Background: The University of Alabama, Birmingham (UAB) implemented the Patient Care Connect Program (PCCP) to improve the health and healthcare of patients while reducing costs. This qualitative case study examines the attributes of the PCCP team that contributed to its success.
Methods: In-depth, semistructured interviews were conducted with key members of the PCCP team (N = 6). Detailed notes were typed and imported into NVivo 10 for deductive coding based on characteristics of the Healthy Teams Model and the Critical Considerations of Teamwork framework. Both functional and temporal perspectives were explored.
Results: Interviews with a diverse group of UAB team members revealed most attributes of a Healthy Team and all of the influencing conditions and core processes of an effective team.

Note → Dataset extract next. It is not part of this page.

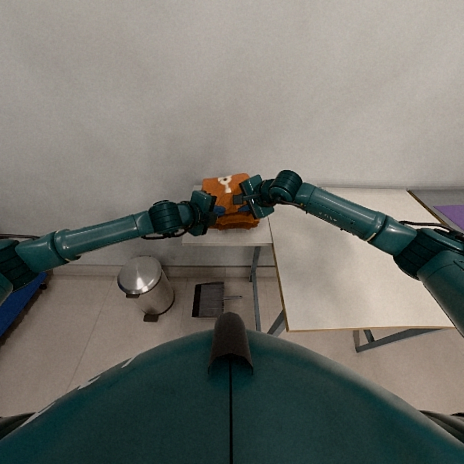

The PCCP team described a strong interplay of context, composition, and culture as well as strong interdependence of cooperation, coordination, coaching, and communication, which supported shared cognition and strong conflict-resolution capacity. Given the importance of funder objectives, changes to funding for the program will very likely alter the navigation model and types of services provided.
Conclusion: The PCCP team provides an example of teamwork within a complex navigation program. PCCP attributes identified in this study support constructs identified in team science theory. Attributes of a strong team can be cultivated by other navigation programs to improve team cohesion and programmatic impact.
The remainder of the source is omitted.